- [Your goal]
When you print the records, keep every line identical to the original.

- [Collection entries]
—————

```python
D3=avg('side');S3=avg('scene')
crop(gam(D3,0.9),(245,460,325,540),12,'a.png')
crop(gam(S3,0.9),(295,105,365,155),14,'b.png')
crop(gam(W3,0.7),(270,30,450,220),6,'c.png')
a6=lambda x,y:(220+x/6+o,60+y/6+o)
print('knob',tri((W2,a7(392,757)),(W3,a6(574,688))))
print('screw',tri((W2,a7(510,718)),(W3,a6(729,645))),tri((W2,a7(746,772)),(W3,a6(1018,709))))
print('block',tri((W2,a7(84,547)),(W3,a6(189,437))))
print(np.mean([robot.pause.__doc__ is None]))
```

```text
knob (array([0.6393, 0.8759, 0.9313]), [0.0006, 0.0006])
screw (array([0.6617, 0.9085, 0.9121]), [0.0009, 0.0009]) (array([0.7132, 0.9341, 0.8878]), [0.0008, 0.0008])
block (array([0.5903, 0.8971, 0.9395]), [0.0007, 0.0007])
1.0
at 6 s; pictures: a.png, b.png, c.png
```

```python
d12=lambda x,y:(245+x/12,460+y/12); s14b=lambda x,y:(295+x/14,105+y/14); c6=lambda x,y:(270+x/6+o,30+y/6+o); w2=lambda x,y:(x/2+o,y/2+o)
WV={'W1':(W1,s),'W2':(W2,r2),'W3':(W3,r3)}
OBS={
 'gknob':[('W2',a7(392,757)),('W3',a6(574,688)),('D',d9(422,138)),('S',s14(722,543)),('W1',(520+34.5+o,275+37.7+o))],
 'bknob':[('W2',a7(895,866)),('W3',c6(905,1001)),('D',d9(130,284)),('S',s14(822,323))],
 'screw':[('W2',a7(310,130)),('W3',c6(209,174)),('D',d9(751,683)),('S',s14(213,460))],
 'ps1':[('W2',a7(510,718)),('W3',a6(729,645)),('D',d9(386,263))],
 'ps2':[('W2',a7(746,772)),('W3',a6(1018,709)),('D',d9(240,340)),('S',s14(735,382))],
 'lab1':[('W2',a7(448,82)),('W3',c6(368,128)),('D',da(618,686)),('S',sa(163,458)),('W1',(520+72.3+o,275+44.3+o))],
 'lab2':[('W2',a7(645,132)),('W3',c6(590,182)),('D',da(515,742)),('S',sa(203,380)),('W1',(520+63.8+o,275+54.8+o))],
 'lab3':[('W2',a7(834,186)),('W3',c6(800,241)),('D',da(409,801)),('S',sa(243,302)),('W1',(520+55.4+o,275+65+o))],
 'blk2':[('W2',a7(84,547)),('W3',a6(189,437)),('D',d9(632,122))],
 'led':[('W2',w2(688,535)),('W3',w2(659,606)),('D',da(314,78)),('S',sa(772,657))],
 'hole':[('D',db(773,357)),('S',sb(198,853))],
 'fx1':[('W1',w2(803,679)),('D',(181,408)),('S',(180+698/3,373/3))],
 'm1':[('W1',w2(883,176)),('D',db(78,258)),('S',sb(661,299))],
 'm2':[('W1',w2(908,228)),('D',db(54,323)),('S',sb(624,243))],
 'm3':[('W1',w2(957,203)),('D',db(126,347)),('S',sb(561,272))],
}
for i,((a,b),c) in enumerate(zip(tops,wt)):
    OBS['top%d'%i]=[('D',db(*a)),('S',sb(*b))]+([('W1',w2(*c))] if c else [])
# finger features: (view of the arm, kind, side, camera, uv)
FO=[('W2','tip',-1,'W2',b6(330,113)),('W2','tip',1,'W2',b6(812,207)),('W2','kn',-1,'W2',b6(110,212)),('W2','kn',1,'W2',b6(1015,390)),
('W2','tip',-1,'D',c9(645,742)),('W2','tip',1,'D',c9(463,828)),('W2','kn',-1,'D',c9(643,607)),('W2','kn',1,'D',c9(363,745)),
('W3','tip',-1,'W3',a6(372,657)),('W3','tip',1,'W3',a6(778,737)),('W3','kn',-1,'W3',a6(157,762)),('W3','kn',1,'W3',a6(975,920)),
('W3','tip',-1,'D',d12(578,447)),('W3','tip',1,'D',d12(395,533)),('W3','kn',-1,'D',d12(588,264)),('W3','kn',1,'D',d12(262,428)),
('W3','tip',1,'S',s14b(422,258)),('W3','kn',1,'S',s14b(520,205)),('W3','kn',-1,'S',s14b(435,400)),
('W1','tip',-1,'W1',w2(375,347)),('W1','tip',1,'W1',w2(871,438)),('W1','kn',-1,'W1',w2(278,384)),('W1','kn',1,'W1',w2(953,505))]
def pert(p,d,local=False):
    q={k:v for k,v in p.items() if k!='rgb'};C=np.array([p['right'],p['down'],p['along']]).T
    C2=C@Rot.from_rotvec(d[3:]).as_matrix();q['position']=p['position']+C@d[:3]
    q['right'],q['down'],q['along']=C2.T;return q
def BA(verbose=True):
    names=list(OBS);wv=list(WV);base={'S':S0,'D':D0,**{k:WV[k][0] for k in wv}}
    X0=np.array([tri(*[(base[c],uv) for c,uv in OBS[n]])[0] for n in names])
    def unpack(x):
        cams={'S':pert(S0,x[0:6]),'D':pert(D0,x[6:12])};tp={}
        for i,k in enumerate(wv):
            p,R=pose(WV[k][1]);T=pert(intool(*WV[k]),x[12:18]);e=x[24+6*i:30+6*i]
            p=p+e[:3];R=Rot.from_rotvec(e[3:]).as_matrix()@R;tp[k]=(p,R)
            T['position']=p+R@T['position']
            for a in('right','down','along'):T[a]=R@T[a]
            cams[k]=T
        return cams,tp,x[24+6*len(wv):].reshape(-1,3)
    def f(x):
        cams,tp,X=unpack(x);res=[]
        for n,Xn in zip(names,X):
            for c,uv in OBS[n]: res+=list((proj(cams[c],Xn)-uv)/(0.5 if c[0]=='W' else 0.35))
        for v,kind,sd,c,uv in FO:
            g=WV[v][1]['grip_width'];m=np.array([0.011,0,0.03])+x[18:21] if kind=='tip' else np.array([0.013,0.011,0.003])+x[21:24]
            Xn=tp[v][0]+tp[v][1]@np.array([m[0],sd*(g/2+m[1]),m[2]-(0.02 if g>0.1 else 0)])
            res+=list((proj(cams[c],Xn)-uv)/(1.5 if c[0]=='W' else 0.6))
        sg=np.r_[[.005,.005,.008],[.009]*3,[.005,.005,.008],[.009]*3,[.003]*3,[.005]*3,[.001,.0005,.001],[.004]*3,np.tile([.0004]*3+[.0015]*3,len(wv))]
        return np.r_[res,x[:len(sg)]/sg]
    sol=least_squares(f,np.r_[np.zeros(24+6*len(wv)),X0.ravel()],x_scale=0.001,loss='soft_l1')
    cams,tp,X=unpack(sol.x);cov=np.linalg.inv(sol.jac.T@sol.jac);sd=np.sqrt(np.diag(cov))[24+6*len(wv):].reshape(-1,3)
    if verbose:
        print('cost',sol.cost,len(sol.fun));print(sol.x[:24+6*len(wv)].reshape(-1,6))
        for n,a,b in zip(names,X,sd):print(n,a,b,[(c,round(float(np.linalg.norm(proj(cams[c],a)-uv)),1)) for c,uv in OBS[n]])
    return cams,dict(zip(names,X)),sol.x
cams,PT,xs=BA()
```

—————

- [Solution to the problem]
```python
D3=avg('side');S3=avg('scene')
crop(gam(D3,0.9),(245,460,325,540),12,'a.png')
crop(gam(S3,0.9),(295,105,365,155),14,'b.png')
crop(gam(W3,0.7),(270,30,450,220),6,'c.png')
a6=lambda x,y:(220+x/6+o,60+y/6+o)
print('knob',tri((W2,a7(392,757)),(W3,a6(574,688))))
print('screw',tri((W2,a7(510,718)),(W3,a6(729,645))),tri((W2,a7(746,772)),(W3,a6(1018,709))))
print('block',tri((W2,a7(84,547)),(W3,a6(189,437))))
print(np.mean([robot.pause.__doc__ is None]))
```

```text
knob (array([0.6393, 0.8759, 0.9313]), [0.0006, 0.0006])
screw (array([0.6617, 0.9085, 0.9121]), [0.0009, 0.0009]) (array([0.7132, 0.9341, 0.8878]), [0.0008, 0.0008])
block (array([0.5903, 0.8971, 0.9395]), [0.0007, 0.0007])
1.0
at 6 s; pictures: a.png, b.png, c.png
```

```python
d12=lambda x,y:(245+x/12,460+y/12); s14b=lambda x,y:(295+x/14,105+y/14); c6=lambda x,y:(270+x/6+o,30+y/6+o); w2=lambda x,y:(x/2+o,y/2+o)
WV={'W1':(W1,s),'W2':(W2,r2),'W3':(W3,r3)}
OBS={
 'gknob':[('W2',a7(392,757)),('W3',a6(574,688)),('D',d9(422,138)),('S',s14(722,543)),('W1',(520+34.5+o,275+37.7+o))],
 'bknob':[('W2',a7(895,866)),('W3',c6(905,1001)),('D',d9(130,284)),('S',s14(822,323))],
 'screw':[('W2',a7(310,130)),('W3',c6(209,174)),('D',d9(751,683)),('S',s14(213,460))],
 'ps1':[('W2',a7(510,718)),('W3',a6(729,645)),('D',d9(386,263))],
 'ps2':[('W2',a7(746,772)),('W3',a6(1018,709)),('D',d9(240,340)),('S',s14(735,382))],
 'lab1':[('W2',a7(448,82)),('W3',c6(368,128)),('D',da(618,686)),('S',sa(163,458)),('W1',(520+72.3+o,275+44.3+o))],
 'lab2':[('W2',a7(645,132)),('W3',c6(590,182)),('D',da(515,742)),('S',sa(203,380)),('W1',(520+63.8+o,275+54.8+o))],
 'lab3':[('W2',a7(834,186)),('W3',c6(800,241)),('D',da(409,801)),('S',sa(243,302)),('W1',(520+55.4+o,275+65+o))],
 'blk2':[('W2',a7(84,547)),('W3',a6(189,437)),('D',d9(632,122))],
 'led':[('W2',w2(688,535)),('W3',w2(659,606)),('D',da(314,78)),('S',sa(772,657))],
 'hole':[('D',db(773,357)),('S',sb(198,853))],
 'fx1':[('W1',w2(803,679)),('D',(181,408)),('S',(180+698/3,373/3))],
 'm1':[('W1',w2(883,176)),('D',db(78,258)),('S',sb(661,299))],
 'm2':[('W1',w2(908,228)),('D',db(54,323)),('S',sb(624,243))],
 'm3':[('W1',w2(957,203)),('D',db(126,347)),('S',sb(561,272))],
}
for i,((a,b),c) in enumerate(zip(tops,wt)):
    OBS['top%d'%i]=[('D',db(*a)),('S',sb(*b))]+([('W1',w2(*c))] if c else [])
# finger features: (view of the arm, kind, side, camera, uv)
FO=[('W2','tip',-1,'W2',b6(330,113)),('W2','tip',1,'W2',b6(812,207)),('W2','kn',-1,'W2',b6(110,212)),('W2','kn',1,'W2',b6(1015,390)),
('W2','tip',-1,'D',c9(645,742)),('W2','tip',1,'D',c9(463,828)),('W2','kn',-1,'D',c9(643,607)),('W2','kn',1,'D',c9(363,745)),
('W3','tip',-1,'W3',a6(372,657)),('W3','tip',1,'W3',a6(778,737)),('W3','kn',-1,'W3',a6(157,762)),('W3','kn',1,'W3',a6(975,920)),
('W3','tip',-1,'D',d12(578,447)),('W3','tip',1,'D',d12(395,533)),('W3','kn',-1,'D',d12(588,264)),('W3','kn',1,'D',d12(262,428)),
('W3','tip',1,'S',s14b(422,258)),('W3','kn',1,'S',s14b(520,205)),('W3','kn',-1,'S',s14b(435,400)),
('W1','tip',-1,'W1',w2(375,347)),('W1','tip',1,'W1',w2(871,438)),('W1','kn',-1,'W1',w2(278,384)),('W1','kn',1,'W1',w2(953,505))]
def pert(p,d,local=False):
    q={k:v for k,v in p.items() if k!='rgb'};C=np.array([p['right'],p['down'],p['along']]).T
    C2=C@Rot.from_rotvec(d[3:]).as_matrix();q['position']=p['position']+C@d[:3]
    q['right'],q['down'],q['along']=C2.T;return q
def BA(verbose=True):
    names=list(OBS);wv=list(WV);base={'S':S0,'D':D0,**{k:WV[k][0] for k in wv}}
    X0=np.array([tri(*[(base[c],uv) for c,uv in OBS[n]])[0] for n in names])
    def unpack(x):
        cams={'S':pert(S0,x[0:6]),'D':pert(D0,x[6:12])};tp={}
        for i,k in enumerate(wv):
            p,R=pose(WV[k][1]);T=pert(intool(*WV[k]),x[12:18]);e=x[24+6*i:30+6*i]
            p=p+e[:3];R=Rot.from_rotvec(e[3:]).as_matrix()@R;tp[k]=(p,R)
            T['position']=p+R@T['position']
            for a in('right','down','along'):T[a]=R@T[a]
            cams[k]=T
        return cams,tp,x[24+6*len(wv):].reshape(-1,3)
    def f(x):
        cams,tp,X=unpack(x);res=[]
        for n,Xn in zip(names,X):
            for c,uv in OBS[n]: res+=list((proj(cams[c],Xn)-uv)/(0.5 if c[0]=='W' else 0.35))
        for v,kind,sd,c,uv in FO:
            g=WV[v][1]['grip_width'];m=np.array([0.011,0,0.03])+x[18:21] if kind=='tip' else np.array([0.013,0.011,0.003])+x[21:24]
            Xn=tp[v][0]+tp[v][1]@np.array([m[0],sd*(g/2+m[1]),m[2]-(0.02 if g>0.1 else 0)])
            res+=list((proj(cams[c],Xn)-uv)/(1.5 if c[0]=='W' else 0.6))
        sg=np.r_[[.005,.005,.008],[.009]*3,[.005,.005,.008],[.009]*3,[.003]*3,[.005]*3,[.001,.0005,.001],[.004]*3,np.tile([.0004]*3+[.0015]*3,len(wv))]
        return np.r_[res,x[:len(sg)]/sg]
    sol=least_squares(f,np.r_[np.zeros(24+6*len(wv)),X0.ravel()],x_scale=0.001,loss='soft_l1')
    cams,tp,X=unpack(sol.x);cov=np.linalg.inv(sol.jac.T@sol.jac);sd=np.sqrt(np.diag(cov))[24+6*len(wv):].reshape(-1,3)
    if verbose:
        print('cost',sol.cost,len(sol.fun));print(sol.x[:24+6*len(wv)].reshape(-1,6))
        for n,a,b in zip(names,X,sd):print(n,a,b,[(c,round(float(np.linalg.norm(proj(cams[c],a)-uv)),1)) for c,uv in OBS[n]])
    return cams,dict(zip(names,X)),sol.x
cams,PT,xs=BA()
```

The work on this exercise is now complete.